Звонит помрежу, чтобы та распорядилась машиной и собрала групповку, потом гримерше. Мой энергичный, мой глупый, беззащитный в своей самоуверенности ребенок…

«Согласна. Но, Сашок, талантливых фильмов мало и в мировом кино. Талант — редкость везде. Ремесло ремеслом, а талант талантом». — «Талант! Дилетанты мы, мамуля, вот что!» — «Ладно, умная дочь, я полезла в ванну, потом попытаюсь уснуть. В половине шестого разбуди меня. Ты где будешь?» — «У себя в номере. Я спущусь, я знаю, ты пугаешься звонков, если заснула».

Лезу в горячую воду, пытаюсь расслабиться, потом ложусь, задернув занавески. Гудят пароходы на Волге, грохочет землечерпалка. Засыпаю.

Сон. Во сне я видела, что Сашка — еще подросток, что она привела в дом мальчишек, они играют в какую-то нехорошую игру, непоправимо нехорошую. Я врываюсь в комнату, бью Сашку жестоко, со злобой, с ненавистью. Этой сцены не было, ее никогда не могло быть. Что отыгралось в моем уставшем мозгу? Мысли об отце, томящие позавчера, вчера, сегодня? Отец, я, дочь. Кровная связь, гены, цепочка временны́х перемен?
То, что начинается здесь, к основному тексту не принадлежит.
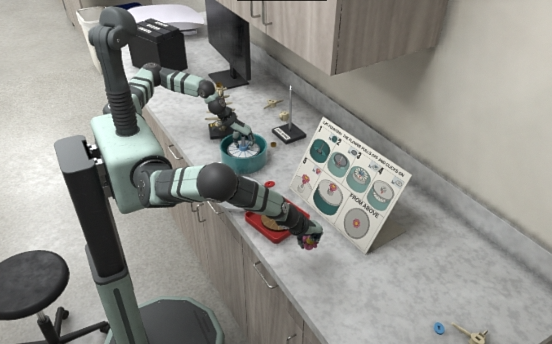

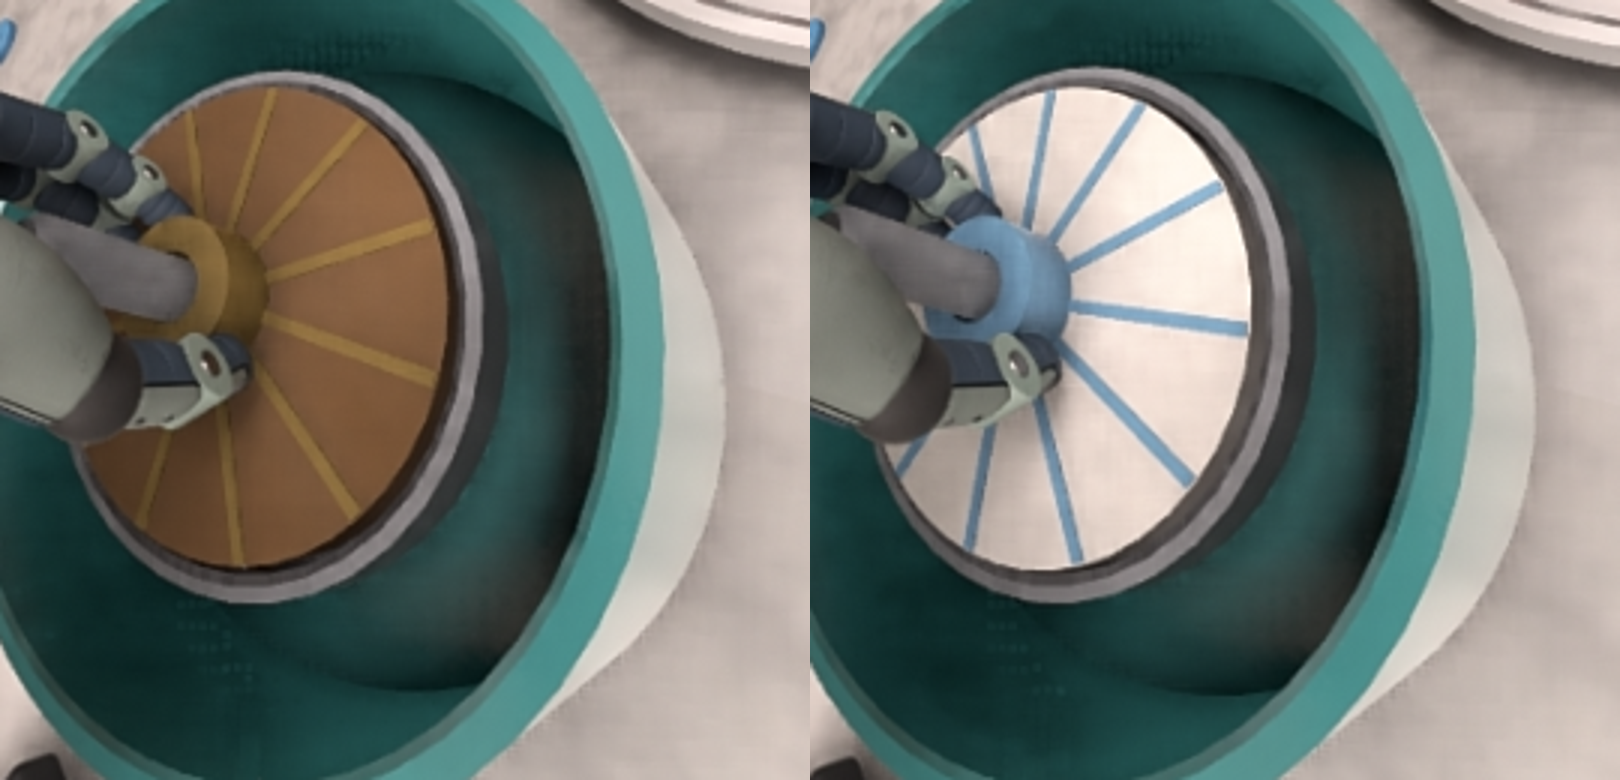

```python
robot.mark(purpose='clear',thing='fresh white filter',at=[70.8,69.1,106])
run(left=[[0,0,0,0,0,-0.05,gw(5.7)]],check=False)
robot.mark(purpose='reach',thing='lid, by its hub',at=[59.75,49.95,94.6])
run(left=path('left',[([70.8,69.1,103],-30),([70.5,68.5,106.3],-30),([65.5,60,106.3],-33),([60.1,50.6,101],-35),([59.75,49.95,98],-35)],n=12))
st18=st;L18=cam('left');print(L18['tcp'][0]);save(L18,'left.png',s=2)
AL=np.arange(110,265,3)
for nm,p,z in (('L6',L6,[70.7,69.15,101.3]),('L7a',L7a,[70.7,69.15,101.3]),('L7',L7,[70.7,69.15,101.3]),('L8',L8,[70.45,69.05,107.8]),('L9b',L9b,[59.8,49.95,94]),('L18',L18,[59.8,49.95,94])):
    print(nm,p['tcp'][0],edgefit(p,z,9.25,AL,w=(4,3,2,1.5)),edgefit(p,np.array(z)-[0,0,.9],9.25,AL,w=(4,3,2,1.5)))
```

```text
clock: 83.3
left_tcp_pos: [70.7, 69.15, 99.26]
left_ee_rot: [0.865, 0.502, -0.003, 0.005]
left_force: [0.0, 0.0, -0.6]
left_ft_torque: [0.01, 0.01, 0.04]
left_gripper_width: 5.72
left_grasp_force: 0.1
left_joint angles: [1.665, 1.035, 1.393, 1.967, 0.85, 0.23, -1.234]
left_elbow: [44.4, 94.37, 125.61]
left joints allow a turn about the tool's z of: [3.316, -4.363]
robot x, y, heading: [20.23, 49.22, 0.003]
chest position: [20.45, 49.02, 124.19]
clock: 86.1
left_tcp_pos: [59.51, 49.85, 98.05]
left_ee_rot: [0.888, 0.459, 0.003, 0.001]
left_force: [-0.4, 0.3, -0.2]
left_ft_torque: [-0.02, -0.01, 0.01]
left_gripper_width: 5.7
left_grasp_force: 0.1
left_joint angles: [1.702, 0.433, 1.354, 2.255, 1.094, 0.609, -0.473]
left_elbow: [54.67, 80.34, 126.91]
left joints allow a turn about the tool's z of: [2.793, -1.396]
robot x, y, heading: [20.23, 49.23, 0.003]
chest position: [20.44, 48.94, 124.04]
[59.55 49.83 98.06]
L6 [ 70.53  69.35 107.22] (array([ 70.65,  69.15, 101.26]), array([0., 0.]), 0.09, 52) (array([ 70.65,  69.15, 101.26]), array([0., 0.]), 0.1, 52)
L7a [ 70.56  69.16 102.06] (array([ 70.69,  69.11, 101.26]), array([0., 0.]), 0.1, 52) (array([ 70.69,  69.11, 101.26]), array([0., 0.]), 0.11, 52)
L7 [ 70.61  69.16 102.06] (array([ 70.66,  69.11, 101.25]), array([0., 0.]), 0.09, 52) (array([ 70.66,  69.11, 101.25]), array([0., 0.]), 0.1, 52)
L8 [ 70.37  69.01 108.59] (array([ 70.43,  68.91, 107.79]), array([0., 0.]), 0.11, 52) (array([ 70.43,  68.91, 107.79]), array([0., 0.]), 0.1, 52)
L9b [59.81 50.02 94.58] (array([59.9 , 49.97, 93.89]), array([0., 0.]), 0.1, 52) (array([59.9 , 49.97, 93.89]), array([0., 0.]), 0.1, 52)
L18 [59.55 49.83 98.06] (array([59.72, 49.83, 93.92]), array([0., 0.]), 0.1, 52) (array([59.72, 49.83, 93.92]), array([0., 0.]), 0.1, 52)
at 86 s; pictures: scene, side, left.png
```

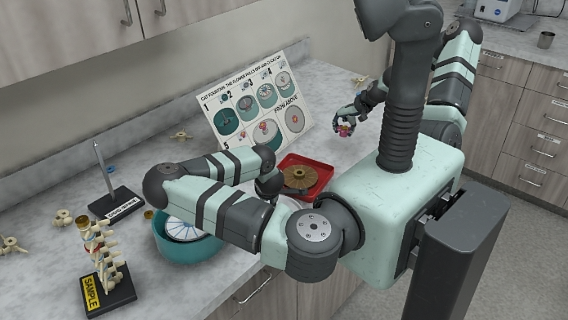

Нет… Конечно, я не ревную свое дитя к Игорю Сергеевичу, он немолод и неинтересен для нее, она кокетничает с ним по привычке и чтобы оператор хорошо снимал. Она любит своего второго мужа (с первым они разошлись, не прожив и полгода), у них полная гармония. Но я давно привыкла везде быть первой, быть единственной женщиной, теперь это уходит — и мне больно, мне непривычно перехватывать восхищенные взгляды, обращенные не на меня. И потом, я влюбчива, хотя умело скрываю это: миллион моих кратковременных экспедиционных влюбленностей глубоко похоронен в клетках моей памяти, о них не помню только я. Довольно редко я жажду реализации, продолжения — нельзя, я дорожу своим строгим именем. Потому моя влюбчивость — моя беда. Но, быть может, без этого все-таки нет актрисы и повышенная эмоциональная уязвимость — составная таланта?